A necessitar de fazer algo para não perder o jogo, Rui Borges lançou Debast e Vagiannidis, depois tirou Pote, a apresentar alguns sinais de desgaste mas, ainda assim, o mais perigoso do Sporting. A aposta em Debast e nos seus pés surtiria efeito: foi do belga que partiu o cruzamento perfeito que surpreendeu as costas da demasiado alinhada defesa do Benfica, com a entrada levitante de Morita, em cima de Dedic, a dar o empate ao Sporting.

Seria então a vez de Mourinho, até então confortável, mexer, renovando toda a frente de ataque com a entrada de Pavlidis, Rafa e Lukebakio. António Silva iria também no pack, para substituir o lesionado Tomás Araújo. Numa fase crítica de um jogo que ninguém se podia dar ao luxo de perder - mas que também tinham de ganhar -, o Benfica embalou aqui para novo ímpeto. Barreiro ainda estará a questionar-se como desperdiçou, aos 82’, a trivela perfeita que Lukebakio lhe ofereceu e que encontrou o luxemburguês esquecido na esquerda.

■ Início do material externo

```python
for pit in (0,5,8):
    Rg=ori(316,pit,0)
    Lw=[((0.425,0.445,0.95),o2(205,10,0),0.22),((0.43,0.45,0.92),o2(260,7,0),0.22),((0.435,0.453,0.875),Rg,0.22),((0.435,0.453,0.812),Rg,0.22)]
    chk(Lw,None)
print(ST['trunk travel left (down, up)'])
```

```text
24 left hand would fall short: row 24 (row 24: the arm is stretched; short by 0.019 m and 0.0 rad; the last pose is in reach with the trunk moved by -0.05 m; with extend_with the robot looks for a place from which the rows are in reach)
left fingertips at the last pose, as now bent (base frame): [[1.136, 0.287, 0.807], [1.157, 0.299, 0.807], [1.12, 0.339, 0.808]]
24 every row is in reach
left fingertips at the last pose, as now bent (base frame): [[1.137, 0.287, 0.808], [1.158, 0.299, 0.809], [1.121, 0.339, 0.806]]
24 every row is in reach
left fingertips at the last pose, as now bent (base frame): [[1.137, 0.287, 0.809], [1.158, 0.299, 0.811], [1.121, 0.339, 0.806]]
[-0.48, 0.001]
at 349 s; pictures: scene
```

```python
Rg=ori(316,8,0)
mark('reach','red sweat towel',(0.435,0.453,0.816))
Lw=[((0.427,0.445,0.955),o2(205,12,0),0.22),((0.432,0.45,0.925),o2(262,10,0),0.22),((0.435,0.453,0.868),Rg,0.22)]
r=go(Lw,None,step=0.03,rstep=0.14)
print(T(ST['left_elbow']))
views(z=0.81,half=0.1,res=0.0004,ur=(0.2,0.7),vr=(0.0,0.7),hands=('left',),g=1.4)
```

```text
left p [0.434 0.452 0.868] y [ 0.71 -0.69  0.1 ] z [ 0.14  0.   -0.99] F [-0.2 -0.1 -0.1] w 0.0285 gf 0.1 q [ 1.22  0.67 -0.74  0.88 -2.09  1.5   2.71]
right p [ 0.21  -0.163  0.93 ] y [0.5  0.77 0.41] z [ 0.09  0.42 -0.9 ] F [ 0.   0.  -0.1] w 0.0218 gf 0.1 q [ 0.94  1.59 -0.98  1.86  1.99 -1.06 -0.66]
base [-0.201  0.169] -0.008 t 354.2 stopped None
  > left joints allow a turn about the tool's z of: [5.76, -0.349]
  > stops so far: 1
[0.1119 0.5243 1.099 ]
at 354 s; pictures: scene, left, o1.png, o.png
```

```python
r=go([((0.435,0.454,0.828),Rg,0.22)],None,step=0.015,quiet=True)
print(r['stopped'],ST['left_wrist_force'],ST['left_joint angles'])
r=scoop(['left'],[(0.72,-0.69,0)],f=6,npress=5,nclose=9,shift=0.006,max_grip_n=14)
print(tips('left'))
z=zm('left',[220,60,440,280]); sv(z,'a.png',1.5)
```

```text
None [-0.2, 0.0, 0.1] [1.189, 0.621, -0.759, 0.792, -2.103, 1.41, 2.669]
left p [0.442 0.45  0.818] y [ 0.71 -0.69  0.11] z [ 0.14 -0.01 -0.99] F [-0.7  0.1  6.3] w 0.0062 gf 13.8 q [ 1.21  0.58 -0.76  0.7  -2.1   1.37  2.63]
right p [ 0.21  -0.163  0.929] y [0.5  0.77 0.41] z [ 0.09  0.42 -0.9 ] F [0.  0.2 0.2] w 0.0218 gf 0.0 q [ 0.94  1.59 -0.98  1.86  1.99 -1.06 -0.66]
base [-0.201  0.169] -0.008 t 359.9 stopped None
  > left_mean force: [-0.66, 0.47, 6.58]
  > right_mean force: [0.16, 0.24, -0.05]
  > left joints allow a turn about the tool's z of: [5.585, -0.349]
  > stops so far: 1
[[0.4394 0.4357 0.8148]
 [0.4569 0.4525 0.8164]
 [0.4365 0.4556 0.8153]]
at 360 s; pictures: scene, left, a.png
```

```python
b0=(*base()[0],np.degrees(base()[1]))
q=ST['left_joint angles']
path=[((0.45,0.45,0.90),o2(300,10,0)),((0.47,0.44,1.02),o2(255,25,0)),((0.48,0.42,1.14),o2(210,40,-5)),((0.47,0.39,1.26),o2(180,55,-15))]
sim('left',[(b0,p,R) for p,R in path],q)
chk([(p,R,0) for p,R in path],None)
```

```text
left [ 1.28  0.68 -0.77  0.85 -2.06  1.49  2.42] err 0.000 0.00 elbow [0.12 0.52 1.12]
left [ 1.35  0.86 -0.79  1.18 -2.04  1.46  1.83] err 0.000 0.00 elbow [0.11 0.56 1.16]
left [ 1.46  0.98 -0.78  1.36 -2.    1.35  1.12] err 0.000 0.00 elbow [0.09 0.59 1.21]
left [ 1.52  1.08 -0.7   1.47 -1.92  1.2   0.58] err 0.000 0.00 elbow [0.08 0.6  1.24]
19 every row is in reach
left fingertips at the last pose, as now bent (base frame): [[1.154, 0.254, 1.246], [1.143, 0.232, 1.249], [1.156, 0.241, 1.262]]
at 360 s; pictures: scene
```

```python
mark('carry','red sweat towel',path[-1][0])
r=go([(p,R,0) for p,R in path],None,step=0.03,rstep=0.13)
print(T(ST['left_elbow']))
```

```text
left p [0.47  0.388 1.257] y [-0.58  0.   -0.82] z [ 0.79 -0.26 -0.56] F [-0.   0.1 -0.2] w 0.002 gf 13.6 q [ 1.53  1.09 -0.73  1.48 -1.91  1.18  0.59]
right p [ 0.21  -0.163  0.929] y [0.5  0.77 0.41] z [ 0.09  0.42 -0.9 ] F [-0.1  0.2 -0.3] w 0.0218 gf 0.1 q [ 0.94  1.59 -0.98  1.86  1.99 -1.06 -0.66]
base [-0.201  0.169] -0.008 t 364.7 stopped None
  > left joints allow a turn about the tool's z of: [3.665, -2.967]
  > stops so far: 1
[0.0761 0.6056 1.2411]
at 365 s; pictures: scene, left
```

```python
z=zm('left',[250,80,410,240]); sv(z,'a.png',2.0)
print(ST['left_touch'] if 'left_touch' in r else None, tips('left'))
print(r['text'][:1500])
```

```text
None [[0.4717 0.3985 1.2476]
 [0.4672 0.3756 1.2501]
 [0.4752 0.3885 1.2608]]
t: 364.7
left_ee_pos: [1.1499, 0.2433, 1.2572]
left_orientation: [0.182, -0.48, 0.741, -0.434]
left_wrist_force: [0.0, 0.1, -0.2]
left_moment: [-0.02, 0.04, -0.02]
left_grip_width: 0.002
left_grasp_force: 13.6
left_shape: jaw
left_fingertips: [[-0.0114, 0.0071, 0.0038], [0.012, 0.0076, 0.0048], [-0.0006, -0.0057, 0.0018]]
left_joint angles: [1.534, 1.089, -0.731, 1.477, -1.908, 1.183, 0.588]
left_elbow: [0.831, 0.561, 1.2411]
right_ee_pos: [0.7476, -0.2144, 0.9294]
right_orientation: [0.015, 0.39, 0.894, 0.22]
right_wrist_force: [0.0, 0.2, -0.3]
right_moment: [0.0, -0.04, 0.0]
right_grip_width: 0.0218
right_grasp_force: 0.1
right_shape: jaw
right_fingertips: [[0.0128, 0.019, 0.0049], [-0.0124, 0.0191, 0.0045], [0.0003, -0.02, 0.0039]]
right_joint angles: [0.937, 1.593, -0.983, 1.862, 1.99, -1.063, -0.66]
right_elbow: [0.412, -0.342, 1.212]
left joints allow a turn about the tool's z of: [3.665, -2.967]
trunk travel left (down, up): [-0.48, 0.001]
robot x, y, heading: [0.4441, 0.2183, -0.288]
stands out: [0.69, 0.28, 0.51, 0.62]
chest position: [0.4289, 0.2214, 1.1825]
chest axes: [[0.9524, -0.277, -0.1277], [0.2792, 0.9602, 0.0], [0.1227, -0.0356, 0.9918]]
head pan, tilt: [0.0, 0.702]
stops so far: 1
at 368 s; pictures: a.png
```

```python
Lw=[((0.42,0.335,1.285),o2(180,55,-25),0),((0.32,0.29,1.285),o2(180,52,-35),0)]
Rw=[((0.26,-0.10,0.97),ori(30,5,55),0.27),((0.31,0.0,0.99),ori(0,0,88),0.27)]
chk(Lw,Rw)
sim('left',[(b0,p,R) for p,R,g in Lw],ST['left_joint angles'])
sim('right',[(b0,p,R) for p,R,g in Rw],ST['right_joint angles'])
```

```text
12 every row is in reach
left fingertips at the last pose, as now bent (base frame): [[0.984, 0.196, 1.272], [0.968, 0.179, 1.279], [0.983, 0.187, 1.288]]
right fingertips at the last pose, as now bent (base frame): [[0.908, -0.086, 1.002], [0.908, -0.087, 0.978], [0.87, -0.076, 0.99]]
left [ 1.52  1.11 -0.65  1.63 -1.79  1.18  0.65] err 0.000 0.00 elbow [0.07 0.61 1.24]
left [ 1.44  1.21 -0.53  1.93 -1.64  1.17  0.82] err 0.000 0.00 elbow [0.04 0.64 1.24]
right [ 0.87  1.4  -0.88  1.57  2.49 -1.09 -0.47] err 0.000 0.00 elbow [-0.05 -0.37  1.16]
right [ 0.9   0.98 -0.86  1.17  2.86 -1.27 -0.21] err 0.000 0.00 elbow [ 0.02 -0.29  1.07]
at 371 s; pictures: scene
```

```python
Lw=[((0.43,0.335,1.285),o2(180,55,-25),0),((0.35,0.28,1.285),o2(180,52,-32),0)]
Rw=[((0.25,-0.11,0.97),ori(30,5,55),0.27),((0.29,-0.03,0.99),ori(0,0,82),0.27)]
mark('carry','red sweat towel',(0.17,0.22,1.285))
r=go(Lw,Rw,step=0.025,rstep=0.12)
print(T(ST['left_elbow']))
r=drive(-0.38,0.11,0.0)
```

Mas foi precisamente nesse espaço que Barreiro seria essencial para a vitória do Benfica.

Já depois de novo período de maior preponderância do Sporting, num jogo nunca controlado por qualquer uma das equipas e sempre de grande emoção - o que tem sido raro em clássicos e dérbis -, um grande momento do corredor central do Benfica, numa sequência de passes entre Aursnes, Richard Ríos e Barreiro, deixou Rafa isolado perante Rui Silva. Mesmo pressionado, o antigo internacional português conseguiu rematar, já em queda, definindo ali mesmo o resultado do encontro e uma mudança na tabela. O Benfica é agora 2º na I Liga, ainda que com mais um jogo que os leões, que só acertam calendário no dia 29, frente ao Tondela. E agora bem mais pressionados.

Em tempos, Rui Borges afirmou que não seriam os jogos grandes, onde o seu score vai sofrendo, a definir o campeonato. O Sporting terminará esta liga sem ganhar qualquer jogo a FC Porto, Benfica e SC Braga. Talvez queria rever a sua posição.